La déportation de nombreux capoeiristes marquera le début d'une répression féroce vis à vis des adeptes de la capoeira. Malgré cela, cet art persiste, et au XIXème siècle, la capoeira se joue dans les centres urbains tels que Rio de Janeiro, Recife, et Salvador.

Les capoeiristes sont organisés en bandes (maltas) et prennent une part active dans les "jeux de pouvoir politiques". C'est une lutte violente, d'où ne sont pas exclus rasoirs, lames d'acier et couteaux de tucum (bois de palmier très dur).

En marge de la société, ils trouvent néanmoins des compromis avec les autorités en agissant en hommes de main, et s'engagent même politiquement (ex : pendant la bataille de Paraná qui opposait le Brésil au Paraguay). On enverra d'ailleurs de force de nombreux capoeiristes mourir dans la guerre qui opposa le Brésil et le Paraguay (1865-1870) sous le règne de l'Empereur Pierre II (la bataille de Paraná). Mais tout ceci a donné une bien mauvaise image de la Capoeira à l'époque.

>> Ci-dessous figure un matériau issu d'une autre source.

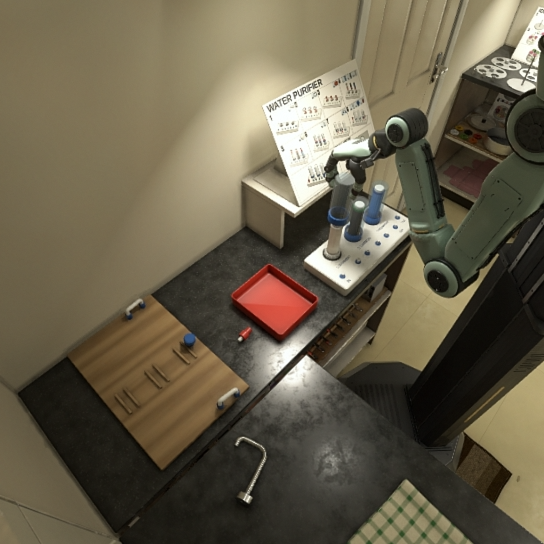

1888 est l'année de l'abolition de l'esclavage par la Princesse Isabel du Portugal et la loi "Aurea" (13 mai) et le Brésil se proclame République en 1890.
Mais la répression envers les pratiquants de la Capoeira n'en est pas moins forte (une loi de 1887 interdit la Capoeira), bien au contraire, toutes les pratiques et traditions à connotation africaine sont combattues, particulièrement par le Maréchal Deodoro Da Fonseca. Se sont donc des centaines de personnes qui sont envoyées au bagne.

C'est pourtant vers cette époque qu'apparaissent les premiers instruments liés à la Capoeira, qui permettaient, lorsque les patrouilles de police arrivaient de transformer le jeu en spectacle théâtral

 

La Capoeira hors-la-loi

Une fois l'esclavage aboli, la capoeira n'était plus nécessaire pour lier les esclaves entre eux.

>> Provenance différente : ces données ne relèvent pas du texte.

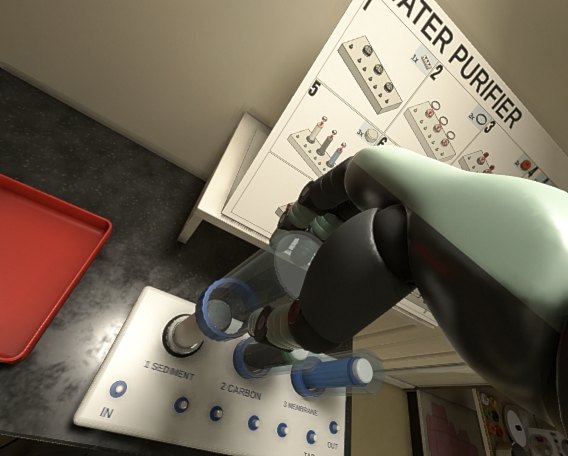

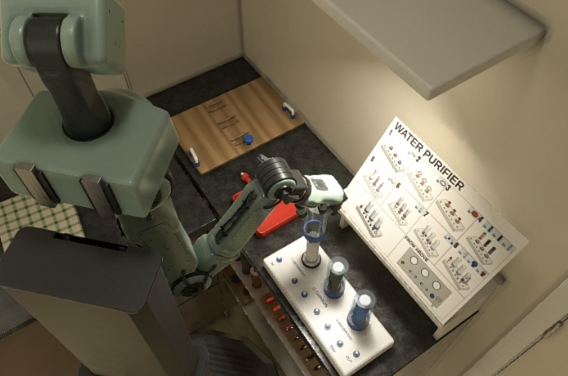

Son utilisation commença à dégénérer en une sorte de combats de rue. La plupart des combats se faisaient désormais avec des lames de rasoirs, l'arme préférée des criminels de petite envergure.

Une lame de rasoir bien affûtée ou un couteau était tenu entre le premier et le second doigt de pied, le manche s'étendant le long de la plante du pied. Les coups de pieds devinrent alors plus importants et plus subtils puisque, avec une arme, le moindre coup pouvait être mortel.

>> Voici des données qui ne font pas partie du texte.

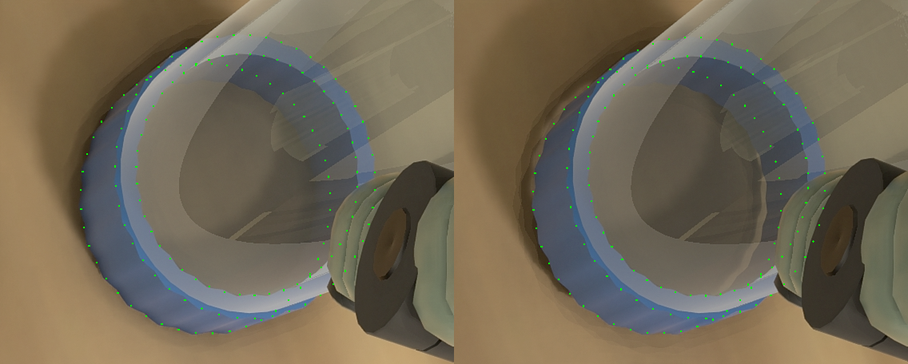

Les "gangsters" capoeiristes de ce temps ne sortaient jamais sans trois objets essentiels : une écharpe de soie, des chaussures à semelle de bois et un rasoir.

L'écharpe était utilisée pour immobiliser le membre qui tenait le rasoir et les chaussures portées à la main servaient à parer les coups de rasoir de l'adversaire.

Les combats de rue étaient généralement sanglants, et avaient pour objectif le contrôle d'un quartier criminel.

 

De nos jours

L'art martial fût ramené du fin fond des abîmes vers le public dans les années 1930 par le légendaire Mestre Bimba (photo ci-contre). Bimba se chargea d'ouvrir la première académie légale en 1932, académie qui fût reconnue par le gouvernement Brésilien en 1937, quand un groupe de diplomates étrangers vit une démonstration exécutée par Bimba et ses étudiants. Ils firent l'éloge de cette expression culturelle, qu'ils qualifièrent d'Afro-Brésilienne.

A partir de là, le gouvernement brésilien devint moins sévère dans sa persécution de la capoeira et sa réhabilitation pouvait commencer. Comme le public commençait à apprécier l'art, Bimba travailla pour lui donner une structure et pour développer une méthode d'enseignement adaptée.

En combinant la Capoeira traditionnelle avec le Batuque (lutte de pêcheurs), il créa un nouveau style plus aérien, plus athlétique, influencé par les arts martiaux asiatiques, voire la boxe.

Il élabora une pédagogie basée sur des "séquences", des enchaînements, encore d'actualité.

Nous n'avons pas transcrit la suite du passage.